Василий Немирович-Данченко «На веревочке»

Когда, вся дрожа от негодования, она вышла из этого проклятого дома, ей казалось, что судьба приберегла для нее только один исход: в счастливые дни — проезжая по Николаевскому мосту и глядя сквозь его темные перила на свинцовую поверхность реки, — она не могла отделаться от страшного, ей самой непонятного трепета. Она вспоминала, сколько несчастных останавливалось здесь на одно, последнее мгновение перед тем, чтобы кинуться — за эти чугунные решетки… Точно она предчувствовала, что и ее когда-нибудь ждет то же самое… Счастливые дни. О, с каким стыдом она вспоминает об этом, теперь, когда они окончились навсегда, когда каждое их мгновение охватывает всю ее сознанием неизгладимого позора. Все светлое в ее прошлом заслонилось густою тенью только что пережитого, заслонилось навсегда… Впрочем, нет, не навсегда… Ведь еще какой-нибудь час, два и ей уже ничего не будет страшно. Через несколько дней где-нибудь пониже моста, вытащат ее труп — полуразложившийся, распухший, неузнаваемый. Напечатают несколько строк в дневнике происшествий — все равно. Это уже не будет мучить ее — то, что в ней страдало, ее сознание — не переживет и десяти минут даже после того, как холодная влага сомкнется над ее головою… Скорее только, скорее! И главное, все время, пока она доберется туда, до этого рокового моста, — постараться ни о чем не думать, ничего не чувствовать… механически идти — и только. Ей все равно нет нигде приюта, да и жить не стоит. Чем только могло бы еще приманить ее будущее?..
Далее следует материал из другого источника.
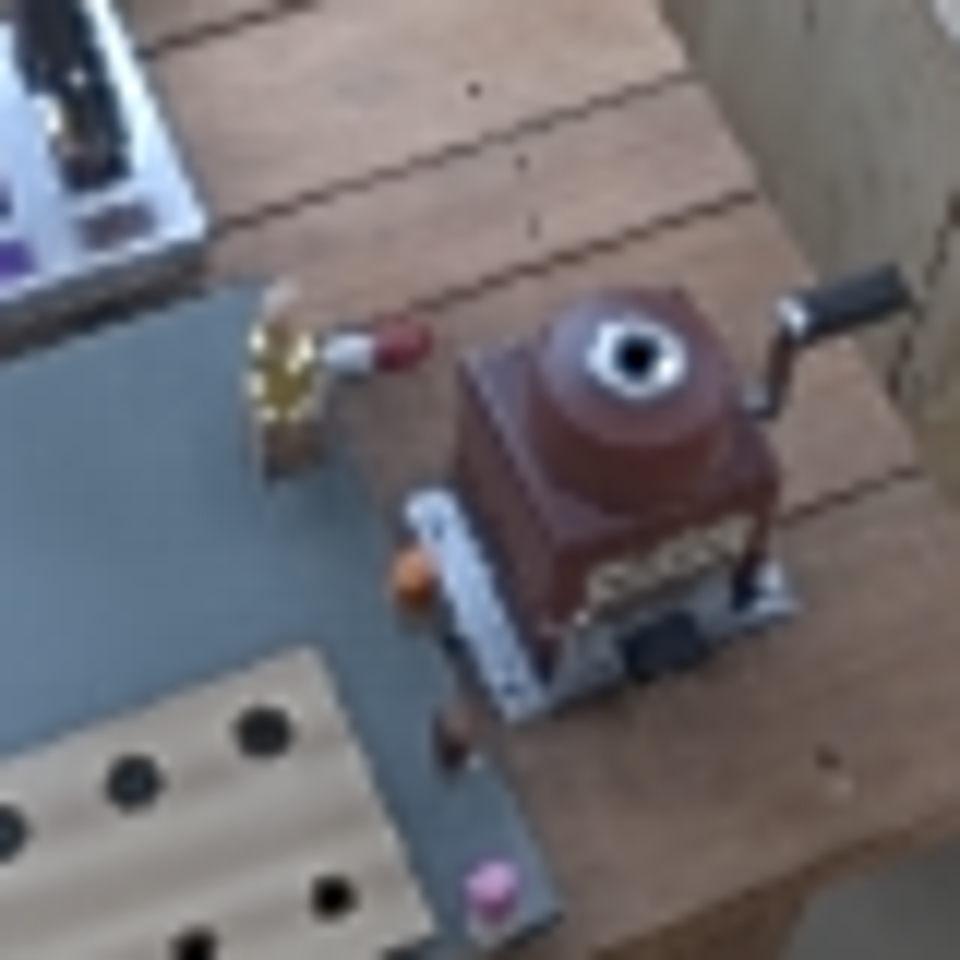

Было холодно, но она не замечала этого.

Должно быть, бессознательно она набросила на себя в передней пальто. По крайней мере, теперь она шла вперед, не застегивая его. Мороз щипал ей лицо, перехватывая горло, проникая в ее грудь, точно студил в ней самое дыхание, но она не замечала этого, как не замечала ярко освещенных улиц, праздничной толпы, снующей по ним, любопытных, оглядывающихся ей вслед. В самом деле: если бы они знали, что мимо идет теперь приговоренная к смерти, что еще немного — и эта женщина — с тем же, точно окаменевшим лицом — бросится через перила моста и оставит за собою только круги на воде. Не страшно ли это, что до нее всему этому громадному беспощадному миру нет никакого, решительно никакого дела. Она одна, одна… И как хорошо быть одной! Что, если бы у нее были близкие: они бы теперь мучились за нее, оплакивали ее горькую участь, бередили бы свою совесть поздними сожалениями: отчего ранее они не подметили, того, что творилось с этой несчастной, и не помогли ей… Да — им было бы, пожалуй, хуже, чем ей…
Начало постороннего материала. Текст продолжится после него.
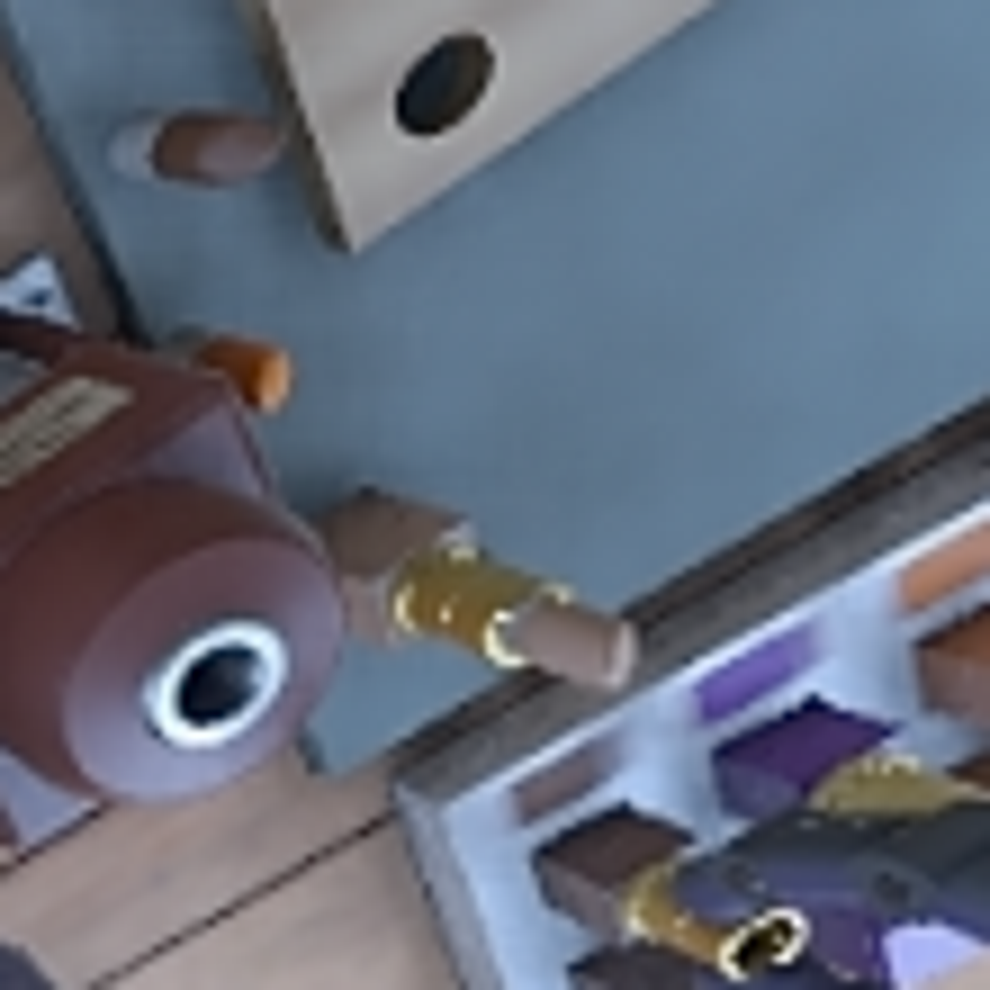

Большие и ярко освещенные улицы сменились другими. Здесь было темно и безлюдно. Изредка попадался кто-нибудь на тротуаре, скудно освещаемом окнами убогих лавок, да фонарями, пламя которых сегодня так и ходило под яростными порывами северного ветра… На повороте он даже эту женщину заставил запахнуться, хотя мысль ей подсказывала — не все ли равно: ведь еще каких-нибудь четверть часа… Но тут она вдруг остановилась… В самом деле. Это ей не пришло в голову. До чего она растерялась! Зачем и куда идет она? Ведь теперь Нева стоит подо льдом. Она только расшибется и ее, пожалуй, еще живую, дышащую, возьмут в больницу и весь ее позор огласится… Как она не подумала об этом раньше? Говорят, где-то есть проруби… Но где… Вырубают лед?.. Там еще легче — один шаг только и кончено — засосет до весны под крепкий речной наст. Если бы знать как пройти к такому месту?..

Она остановилась и задумалась.

— Ай дорогу потеряла? — спросил ее незамеченный дворник из-под ворот большого дома… — Куда вам надо-то?

— К пролуби! — вырвалось у нее.

— Чего-с… — и дворник в изумлении выполз из своего логова. — Ну, барыня… Веселая! — засмеялся он. — Со сладкой водки, должно быть, — и он опять уселся на свою скамью. — К — пролуби! Скажет тоже…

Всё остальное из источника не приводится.